This super fine exhibition also includes Olafur Eliasson's Your House (Artist's book), Angela Ferreira's For Mozambique, Takahiro Iwasaki's Edinburgh Castle on the Bin Bag (a small plastic city on the top of a cast garbage bag), Los Carpinteros' architectural "footprints" cast into rubber flip flops, Roxy Paine's Machinery of Indeterminacy, carved exclusively out of birch wood (from Paul Kasmin Gallery and Kavi Gupta Gallery in Chicago) and James Casebere's Tripoli, a convincing digital chromogenic print mounted to Plexiglas from Sean Kelly Gallery, among others.

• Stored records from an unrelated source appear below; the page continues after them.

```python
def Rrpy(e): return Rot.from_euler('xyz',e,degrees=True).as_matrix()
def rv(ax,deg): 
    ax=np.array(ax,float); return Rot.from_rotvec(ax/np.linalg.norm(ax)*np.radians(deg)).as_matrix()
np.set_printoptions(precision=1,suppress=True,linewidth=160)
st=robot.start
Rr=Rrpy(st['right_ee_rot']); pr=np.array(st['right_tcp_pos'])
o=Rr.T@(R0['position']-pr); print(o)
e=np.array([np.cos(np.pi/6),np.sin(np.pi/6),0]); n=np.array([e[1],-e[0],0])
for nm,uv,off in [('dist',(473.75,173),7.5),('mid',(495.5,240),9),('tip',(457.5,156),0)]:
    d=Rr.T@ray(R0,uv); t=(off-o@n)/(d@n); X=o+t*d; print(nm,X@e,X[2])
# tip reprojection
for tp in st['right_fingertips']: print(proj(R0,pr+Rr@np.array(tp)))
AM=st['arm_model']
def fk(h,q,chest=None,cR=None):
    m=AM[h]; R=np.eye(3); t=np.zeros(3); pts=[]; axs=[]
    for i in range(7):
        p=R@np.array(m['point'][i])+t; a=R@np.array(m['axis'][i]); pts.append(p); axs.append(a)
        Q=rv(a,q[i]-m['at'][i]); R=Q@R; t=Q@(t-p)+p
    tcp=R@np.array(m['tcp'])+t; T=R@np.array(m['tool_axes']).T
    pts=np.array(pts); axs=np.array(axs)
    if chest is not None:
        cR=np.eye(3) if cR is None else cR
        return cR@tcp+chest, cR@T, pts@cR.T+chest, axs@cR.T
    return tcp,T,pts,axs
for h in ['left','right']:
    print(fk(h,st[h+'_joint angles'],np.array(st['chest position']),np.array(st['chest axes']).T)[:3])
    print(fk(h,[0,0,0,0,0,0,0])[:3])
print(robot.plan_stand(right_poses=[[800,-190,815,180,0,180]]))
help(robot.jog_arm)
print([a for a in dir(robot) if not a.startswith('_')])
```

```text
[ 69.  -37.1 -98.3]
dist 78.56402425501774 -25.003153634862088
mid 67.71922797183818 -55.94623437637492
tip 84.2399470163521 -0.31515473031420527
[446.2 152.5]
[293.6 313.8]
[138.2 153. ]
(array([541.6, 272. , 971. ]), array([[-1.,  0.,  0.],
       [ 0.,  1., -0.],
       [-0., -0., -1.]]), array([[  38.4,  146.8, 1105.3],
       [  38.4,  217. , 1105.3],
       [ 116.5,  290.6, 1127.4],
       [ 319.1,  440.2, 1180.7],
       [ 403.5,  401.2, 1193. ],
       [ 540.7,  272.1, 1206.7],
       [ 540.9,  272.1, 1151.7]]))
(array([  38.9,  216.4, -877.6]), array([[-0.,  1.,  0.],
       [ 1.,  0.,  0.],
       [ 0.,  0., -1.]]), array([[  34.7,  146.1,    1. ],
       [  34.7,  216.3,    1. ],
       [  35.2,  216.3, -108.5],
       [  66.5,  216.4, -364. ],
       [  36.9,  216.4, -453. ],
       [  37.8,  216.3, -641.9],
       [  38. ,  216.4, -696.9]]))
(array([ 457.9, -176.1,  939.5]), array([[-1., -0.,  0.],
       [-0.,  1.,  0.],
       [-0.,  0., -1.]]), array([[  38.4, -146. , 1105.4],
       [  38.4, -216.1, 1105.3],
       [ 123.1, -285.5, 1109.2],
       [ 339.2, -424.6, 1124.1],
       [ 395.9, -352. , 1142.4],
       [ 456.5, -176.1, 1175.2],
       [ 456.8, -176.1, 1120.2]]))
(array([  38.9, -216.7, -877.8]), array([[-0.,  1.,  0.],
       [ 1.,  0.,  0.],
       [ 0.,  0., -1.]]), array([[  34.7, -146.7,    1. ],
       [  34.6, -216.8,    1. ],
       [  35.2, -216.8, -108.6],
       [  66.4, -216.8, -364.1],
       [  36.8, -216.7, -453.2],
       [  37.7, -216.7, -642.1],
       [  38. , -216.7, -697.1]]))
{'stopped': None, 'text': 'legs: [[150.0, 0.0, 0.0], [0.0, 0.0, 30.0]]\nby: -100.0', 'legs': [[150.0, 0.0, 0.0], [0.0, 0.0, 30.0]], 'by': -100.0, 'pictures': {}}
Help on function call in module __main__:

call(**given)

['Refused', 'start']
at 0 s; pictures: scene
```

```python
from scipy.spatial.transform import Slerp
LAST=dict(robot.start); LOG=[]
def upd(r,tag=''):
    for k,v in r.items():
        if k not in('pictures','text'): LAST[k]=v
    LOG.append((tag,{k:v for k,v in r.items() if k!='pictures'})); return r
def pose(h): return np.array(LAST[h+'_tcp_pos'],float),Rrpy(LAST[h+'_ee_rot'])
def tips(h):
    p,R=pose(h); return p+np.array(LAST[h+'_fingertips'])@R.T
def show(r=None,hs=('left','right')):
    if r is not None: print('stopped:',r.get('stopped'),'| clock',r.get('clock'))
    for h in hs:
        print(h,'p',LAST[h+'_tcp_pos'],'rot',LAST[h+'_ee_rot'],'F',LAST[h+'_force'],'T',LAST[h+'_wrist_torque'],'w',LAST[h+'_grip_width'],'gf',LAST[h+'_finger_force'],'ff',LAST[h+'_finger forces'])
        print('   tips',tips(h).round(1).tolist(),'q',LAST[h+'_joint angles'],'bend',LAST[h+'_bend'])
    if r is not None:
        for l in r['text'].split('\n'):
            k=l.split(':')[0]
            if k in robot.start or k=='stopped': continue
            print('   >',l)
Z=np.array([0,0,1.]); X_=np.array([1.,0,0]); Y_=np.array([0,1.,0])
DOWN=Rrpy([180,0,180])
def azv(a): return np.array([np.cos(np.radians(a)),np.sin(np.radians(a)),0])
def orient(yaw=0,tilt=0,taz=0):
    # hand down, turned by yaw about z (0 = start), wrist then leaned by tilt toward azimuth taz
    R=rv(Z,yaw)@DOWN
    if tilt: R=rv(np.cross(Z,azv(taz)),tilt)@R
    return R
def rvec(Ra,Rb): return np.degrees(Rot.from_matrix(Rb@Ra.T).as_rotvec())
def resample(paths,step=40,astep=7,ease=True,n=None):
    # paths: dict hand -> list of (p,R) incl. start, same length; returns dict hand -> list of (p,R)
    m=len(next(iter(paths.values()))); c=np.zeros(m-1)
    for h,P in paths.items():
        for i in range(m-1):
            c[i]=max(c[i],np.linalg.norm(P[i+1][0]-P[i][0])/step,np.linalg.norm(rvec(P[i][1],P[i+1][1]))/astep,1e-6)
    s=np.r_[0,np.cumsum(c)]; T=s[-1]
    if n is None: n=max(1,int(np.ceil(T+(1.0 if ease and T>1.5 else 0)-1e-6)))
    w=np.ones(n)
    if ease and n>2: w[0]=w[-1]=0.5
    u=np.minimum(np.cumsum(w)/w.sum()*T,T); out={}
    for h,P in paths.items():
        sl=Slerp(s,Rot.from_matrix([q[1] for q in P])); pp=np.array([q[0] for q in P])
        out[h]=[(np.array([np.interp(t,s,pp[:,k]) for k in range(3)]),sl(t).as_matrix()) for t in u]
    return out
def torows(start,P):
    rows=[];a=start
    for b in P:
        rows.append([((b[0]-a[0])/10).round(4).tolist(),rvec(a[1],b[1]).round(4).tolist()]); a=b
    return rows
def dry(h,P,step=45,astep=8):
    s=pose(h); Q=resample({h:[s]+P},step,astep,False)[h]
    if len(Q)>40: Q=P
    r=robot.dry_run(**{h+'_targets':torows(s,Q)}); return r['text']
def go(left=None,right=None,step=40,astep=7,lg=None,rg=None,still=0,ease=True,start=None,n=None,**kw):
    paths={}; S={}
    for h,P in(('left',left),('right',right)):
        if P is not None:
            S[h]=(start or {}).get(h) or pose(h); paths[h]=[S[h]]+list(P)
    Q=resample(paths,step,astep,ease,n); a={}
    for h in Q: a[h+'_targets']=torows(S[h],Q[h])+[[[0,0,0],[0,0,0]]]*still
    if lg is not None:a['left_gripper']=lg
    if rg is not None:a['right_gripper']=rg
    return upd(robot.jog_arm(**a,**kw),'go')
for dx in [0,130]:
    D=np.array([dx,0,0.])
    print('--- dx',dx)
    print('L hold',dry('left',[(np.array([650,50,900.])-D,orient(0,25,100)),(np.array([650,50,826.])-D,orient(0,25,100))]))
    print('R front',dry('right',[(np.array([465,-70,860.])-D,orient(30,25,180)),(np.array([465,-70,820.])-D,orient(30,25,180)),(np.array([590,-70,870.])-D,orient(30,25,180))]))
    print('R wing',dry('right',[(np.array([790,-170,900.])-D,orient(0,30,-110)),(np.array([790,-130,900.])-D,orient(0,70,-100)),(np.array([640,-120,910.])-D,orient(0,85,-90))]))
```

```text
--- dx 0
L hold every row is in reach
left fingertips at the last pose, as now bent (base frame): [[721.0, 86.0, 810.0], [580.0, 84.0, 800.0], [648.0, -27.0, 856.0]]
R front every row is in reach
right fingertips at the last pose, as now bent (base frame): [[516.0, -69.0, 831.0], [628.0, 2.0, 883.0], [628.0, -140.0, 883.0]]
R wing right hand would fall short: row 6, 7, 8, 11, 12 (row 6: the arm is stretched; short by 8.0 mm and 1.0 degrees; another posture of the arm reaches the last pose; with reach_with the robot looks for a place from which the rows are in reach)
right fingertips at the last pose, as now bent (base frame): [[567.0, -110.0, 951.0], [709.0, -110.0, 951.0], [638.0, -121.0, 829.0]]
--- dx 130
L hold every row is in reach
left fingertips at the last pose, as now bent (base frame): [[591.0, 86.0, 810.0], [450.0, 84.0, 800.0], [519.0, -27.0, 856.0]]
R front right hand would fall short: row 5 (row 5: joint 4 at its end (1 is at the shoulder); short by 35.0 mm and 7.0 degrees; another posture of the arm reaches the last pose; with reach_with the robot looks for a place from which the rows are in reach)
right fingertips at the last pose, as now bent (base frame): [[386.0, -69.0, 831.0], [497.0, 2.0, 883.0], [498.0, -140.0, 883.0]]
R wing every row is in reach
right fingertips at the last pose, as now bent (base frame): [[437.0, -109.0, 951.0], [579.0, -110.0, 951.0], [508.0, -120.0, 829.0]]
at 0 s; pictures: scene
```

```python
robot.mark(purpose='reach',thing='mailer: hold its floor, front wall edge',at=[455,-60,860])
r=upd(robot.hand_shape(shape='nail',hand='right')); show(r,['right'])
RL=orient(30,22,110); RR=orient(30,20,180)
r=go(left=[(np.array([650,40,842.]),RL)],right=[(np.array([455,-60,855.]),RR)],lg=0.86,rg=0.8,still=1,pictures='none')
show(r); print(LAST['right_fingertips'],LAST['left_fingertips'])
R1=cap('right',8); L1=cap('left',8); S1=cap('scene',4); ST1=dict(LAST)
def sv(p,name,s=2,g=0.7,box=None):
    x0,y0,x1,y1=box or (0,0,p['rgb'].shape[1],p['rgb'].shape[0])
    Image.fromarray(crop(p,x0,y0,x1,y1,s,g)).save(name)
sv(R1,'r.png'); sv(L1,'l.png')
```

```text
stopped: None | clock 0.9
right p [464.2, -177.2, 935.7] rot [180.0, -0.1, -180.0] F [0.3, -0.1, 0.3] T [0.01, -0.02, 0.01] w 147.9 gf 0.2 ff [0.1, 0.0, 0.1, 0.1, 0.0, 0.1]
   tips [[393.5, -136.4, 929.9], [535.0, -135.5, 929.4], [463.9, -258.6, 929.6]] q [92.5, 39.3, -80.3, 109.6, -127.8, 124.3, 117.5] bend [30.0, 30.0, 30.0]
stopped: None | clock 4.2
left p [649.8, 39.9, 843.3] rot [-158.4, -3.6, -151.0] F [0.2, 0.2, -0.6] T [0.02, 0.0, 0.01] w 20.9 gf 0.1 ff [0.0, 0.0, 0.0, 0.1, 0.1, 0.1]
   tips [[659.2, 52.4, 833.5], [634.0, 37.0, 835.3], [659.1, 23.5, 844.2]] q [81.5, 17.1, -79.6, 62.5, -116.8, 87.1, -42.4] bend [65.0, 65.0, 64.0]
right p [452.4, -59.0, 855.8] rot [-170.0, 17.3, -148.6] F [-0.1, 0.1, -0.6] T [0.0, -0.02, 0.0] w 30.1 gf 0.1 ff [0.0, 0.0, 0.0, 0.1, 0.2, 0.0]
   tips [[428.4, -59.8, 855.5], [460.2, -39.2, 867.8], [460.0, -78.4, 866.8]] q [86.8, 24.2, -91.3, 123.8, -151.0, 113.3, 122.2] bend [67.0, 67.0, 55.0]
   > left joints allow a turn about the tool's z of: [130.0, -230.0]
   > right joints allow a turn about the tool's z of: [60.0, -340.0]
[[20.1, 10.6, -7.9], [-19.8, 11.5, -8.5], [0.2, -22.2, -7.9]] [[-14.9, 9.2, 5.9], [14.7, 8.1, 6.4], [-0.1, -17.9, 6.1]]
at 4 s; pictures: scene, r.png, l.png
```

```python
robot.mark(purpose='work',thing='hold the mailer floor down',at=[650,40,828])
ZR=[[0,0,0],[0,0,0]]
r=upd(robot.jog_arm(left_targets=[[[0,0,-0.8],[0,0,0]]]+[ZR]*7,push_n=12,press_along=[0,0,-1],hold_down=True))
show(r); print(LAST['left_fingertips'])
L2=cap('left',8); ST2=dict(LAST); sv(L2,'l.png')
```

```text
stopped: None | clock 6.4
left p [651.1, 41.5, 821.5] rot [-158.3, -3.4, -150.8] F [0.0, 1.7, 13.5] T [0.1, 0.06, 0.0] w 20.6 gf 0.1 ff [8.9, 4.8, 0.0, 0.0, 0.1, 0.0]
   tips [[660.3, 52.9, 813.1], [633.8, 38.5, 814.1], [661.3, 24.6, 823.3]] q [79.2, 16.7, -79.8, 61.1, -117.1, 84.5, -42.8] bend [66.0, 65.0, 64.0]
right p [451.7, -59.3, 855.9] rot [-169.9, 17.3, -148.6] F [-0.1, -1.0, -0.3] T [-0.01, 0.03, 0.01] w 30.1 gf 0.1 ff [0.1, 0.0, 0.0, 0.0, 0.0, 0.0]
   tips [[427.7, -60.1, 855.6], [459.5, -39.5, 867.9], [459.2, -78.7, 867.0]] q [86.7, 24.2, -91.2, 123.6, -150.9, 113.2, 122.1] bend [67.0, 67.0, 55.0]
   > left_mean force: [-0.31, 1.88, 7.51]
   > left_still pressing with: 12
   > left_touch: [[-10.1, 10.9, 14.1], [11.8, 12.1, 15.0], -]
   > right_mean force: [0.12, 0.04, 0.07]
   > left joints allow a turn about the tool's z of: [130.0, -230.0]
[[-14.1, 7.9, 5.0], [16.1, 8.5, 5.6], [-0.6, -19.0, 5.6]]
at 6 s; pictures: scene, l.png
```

New revelations for radiocarbon dating have allowed us to age the very first free-standing buildings, constructed around 4000 BC for the sole purpose of shelter and continuous occupancy. Neolithic monuments in Wales at the same time incorporated balance and ingenuity and the sheer beauty of man-made minimalist structures, created by collecting or shaping giant rocks. As humankind evolved, it didn't take long for invention and the idea for giant, shaped "bricks" were cut and painstakingly moved to eventually take shape as a pyramid. For every millennium, the human spirit continued to progress and use modern and sophisticated methods of building, leaving a legacy that still remains. This show continues to document mankind's attraction to the built environment and the ingenuity of contemporary artists in defining and recording our evolutionary paths, and the endless interpretations that they inspire.